In the brain, LRRK2, both mRNA and protein, has been detected in specific regions including the cortex, striatum, hippocampus, and with substantial lower expression, in the substantia nigra pars compacta (SNpc) [24‐26]. LRRK2 has been reported to localize within a wide range of vesicular and membranous structures, such as mitochondria, endoplasmic reticulum, and Golgi apparatus, as well as the endolysosomal system and synaptic vesicles [25, 27‐29]. Although LRRK2 protein is expressed in various brain cell types such as neurons, microglia, and astrocytes [30], the vast majority of studies to date have focused on investigating LRRK2 functions in neurons, being the relevant cell type that degenerates in PD. The physiological functions of LRRK2 in neuronal cells have been linked to vesicular trafficking [31, 32], cytoskeletal dynamics [33, 34], mitochondrial function [35, 36], apoptosis [37], and regulation of the autophagy pathway [38‐41]; however, how LRRK2 mutations cause neurodegeneration in PD is currently under debate.

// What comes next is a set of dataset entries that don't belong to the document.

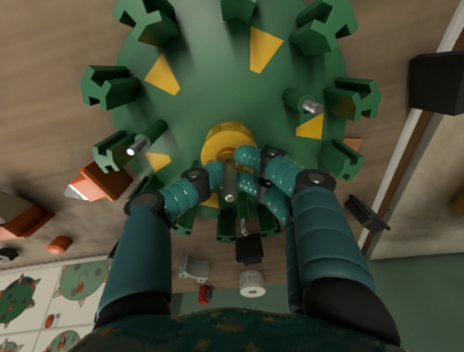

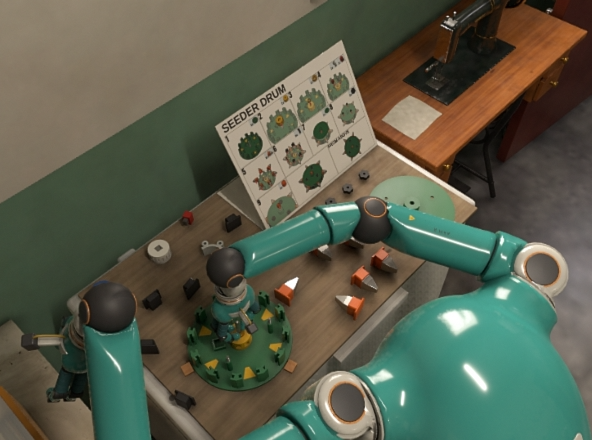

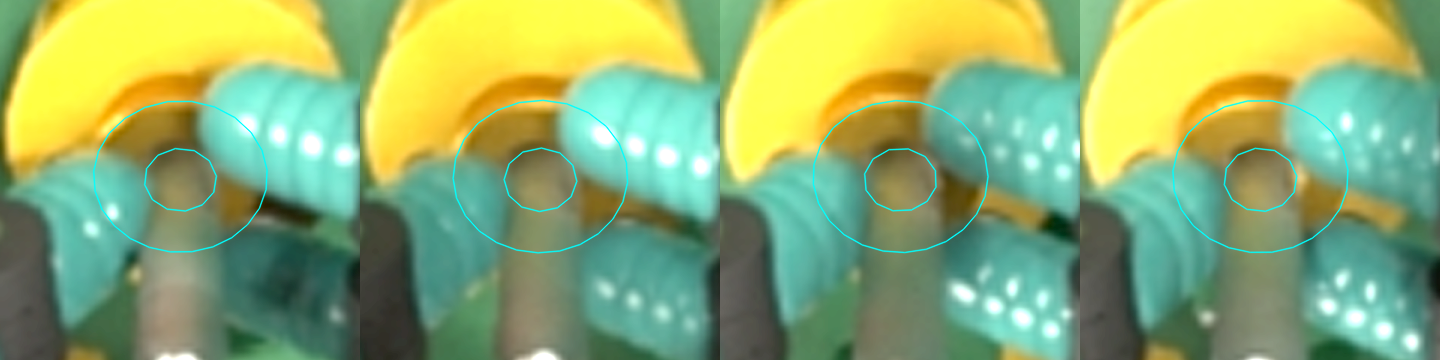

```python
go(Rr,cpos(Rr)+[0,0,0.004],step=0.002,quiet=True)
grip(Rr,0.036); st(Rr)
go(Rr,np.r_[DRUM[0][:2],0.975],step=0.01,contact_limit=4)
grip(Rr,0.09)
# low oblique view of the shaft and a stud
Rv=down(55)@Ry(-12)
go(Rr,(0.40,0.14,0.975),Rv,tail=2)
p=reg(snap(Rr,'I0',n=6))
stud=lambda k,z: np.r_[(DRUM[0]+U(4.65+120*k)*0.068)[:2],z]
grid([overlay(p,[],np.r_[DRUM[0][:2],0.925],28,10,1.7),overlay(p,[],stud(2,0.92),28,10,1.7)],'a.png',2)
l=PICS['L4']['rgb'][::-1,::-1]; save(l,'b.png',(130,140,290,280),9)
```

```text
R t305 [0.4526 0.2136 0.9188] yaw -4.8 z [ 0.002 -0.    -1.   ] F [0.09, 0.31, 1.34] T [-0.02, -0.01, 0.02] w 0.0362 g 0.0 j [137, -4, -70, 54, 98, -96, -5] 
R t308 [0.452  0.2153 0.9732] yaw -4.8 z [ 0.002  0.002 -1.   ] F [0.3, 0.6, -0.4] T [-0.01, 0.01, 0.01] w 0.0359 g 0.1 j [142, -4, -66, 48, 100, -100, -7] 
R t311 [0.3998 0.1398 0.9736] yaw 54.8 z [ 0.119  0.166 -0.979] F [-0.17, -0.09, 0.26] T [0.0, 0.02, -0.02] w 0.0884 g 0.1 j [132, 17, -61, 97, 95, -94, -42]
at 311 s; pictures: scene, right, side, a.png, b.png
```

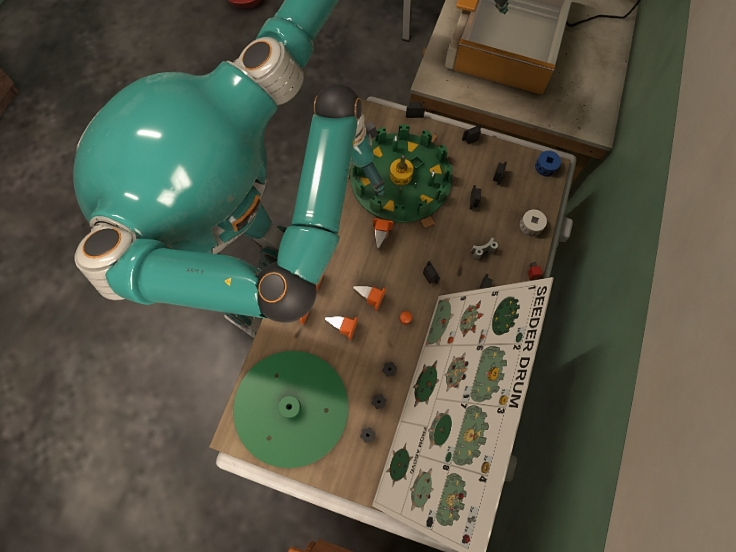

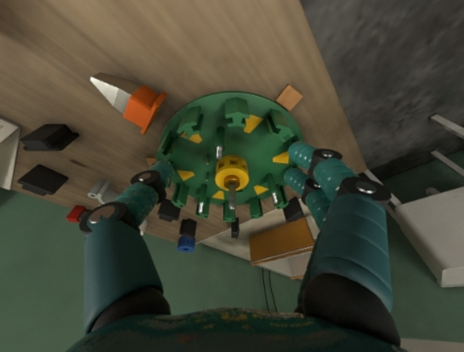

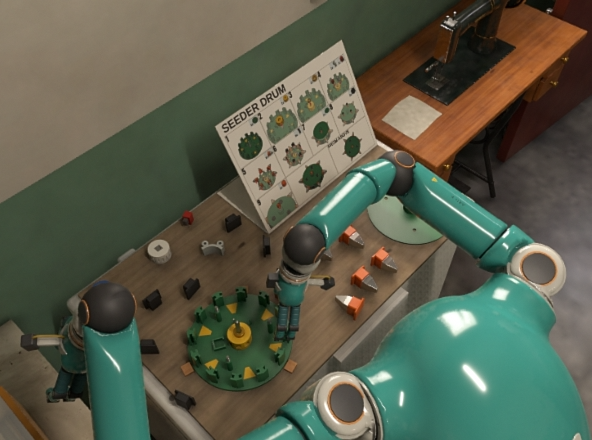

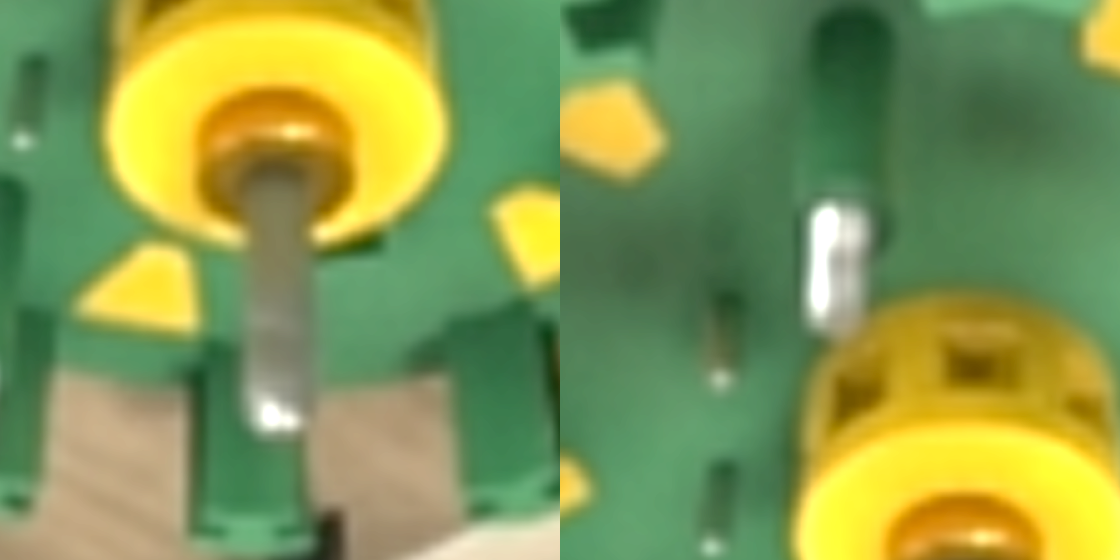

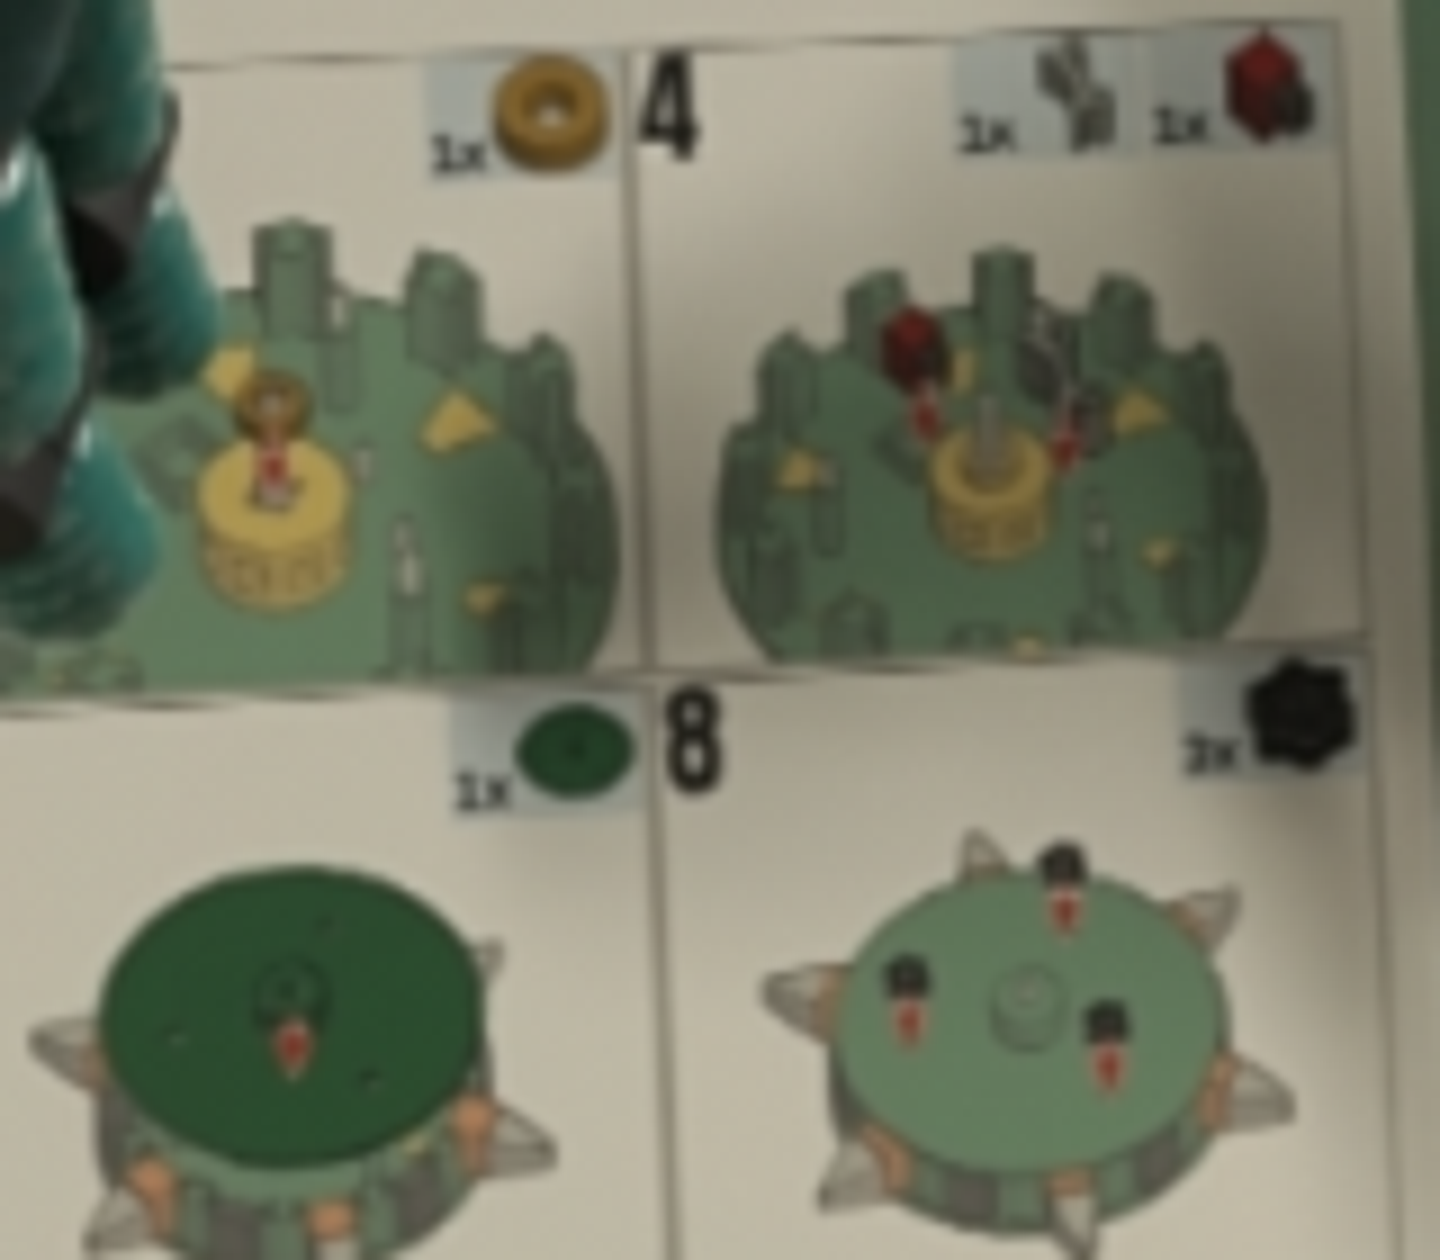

Recent literature indicates that microglial LRRK2 plays a role in the cellular pathways induced by inflammatory stimuli. Based on its complex architecture with different functional domains, LRRK2 might be involved in more than one cellular process. Although a number of studies have analyzed the effects of LRRK2 kinase activity using different microglia-related readouts, such as morphological changes and inflammatory mediator release, evidence on how LRRK2 might affect these processes is currently lacking. Here we hypothesize that abnormal LRRK2 kinase activity, due to the presence of LRRK2 mutations, might modulate the phenotype of microglia through hyperpolymerization and hyperphosphorylation of cytoskeleton and vesicle components, thus pushing these cells toward a pro-inflammatory state. In this regard, Gillardon and colleagues observed that the LRRK2 R1441G mutation sensitizes microglia cells toward a neurotoxic state [79]. Similar to G2019S, the R1441G mutation causes an approximately 2.5-fold increase of serine 1292 autophosphorylation in cells overexpressing LRRK2-R1441G compared with wild-type LRRK2 [22], supporting the notion that the increased kinase activity of LRRK2 may push microglia toward a pro-inflammatory phenotype. One possibility is that the R1441G mutation increases kinase activity through its reduced GTP hydrolysis activity, although the cross-talk between GTPase and the kinase domain is currently unclear [12, 21, 123].

The identification of microglia-specific kinase substrates, GTPase downstream effectors, and interactors, will provide valuable insight into the emerging function of LRRK2 in the regulation of neuroinflammation, with the potential of uncovering new molecular mechanisms underlying the pathogenesis of PD, and consequently novel targets for drug treatments.